Pakistan also remains the only regional player to insist on an Afghan-led political solution to the crisis in Afghanistan, even as Kabul struggles to extend the writ of the state beyond its city limits. It now controls or influences just 52 percent of the nation’s districts compared to 72 percent of districts that were under its control in 2015. An estimated 15 percent of Afghanistan’s districts have slipped from the government’s control over the past six months. Now, with Russia having upped its interest in Afghanistan in a manner that may favour the Taliban in the short term, a new Trump team must learn to work with, and not against, regional players to increase the costs of non-compliance on the Taliban.

But again, for peace to be won, Kabul will have to take the lead by riding on more than just a wing and a prayer. A starting point may be to ask whether the public rehabilitation of Hekmatyar and company was a one-off concession or a potential roadmap that can be spun to wean off other groups from the broader insurgency.

With Moscow looking to create new roadmaps for reconciliation, it will also be important to ensure that the political dysfunctions of the QCG do not carry forward as new emerging stakeholders look to take on greater leadership roles in upcoming negotiation cycles. Simultaneously, the message that policing multiple revolving doors on the border is critical if there is to be peace in Pakistan must be clearly communicated at multiple levels to both Kabul and DC.
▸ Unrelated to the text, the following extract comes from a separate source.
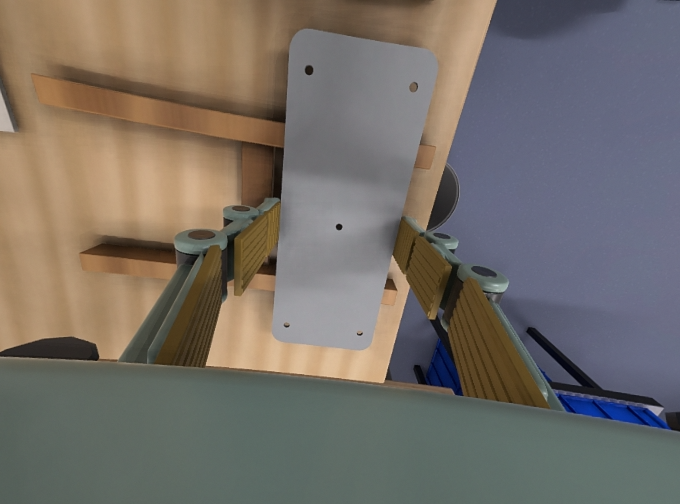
Clear lines of policy coordination must also be laid out with Kabul in the search for complementary CT action on the opposite side of the border. And, finally, with the US cutting dangerously close to ‘do-more’ speechmaking, it must be made to realise that the path to Kabul has to be paved with more than just good intentions. For all the players involved, including Kabul, that will mean going beyond fig leaves and white flags.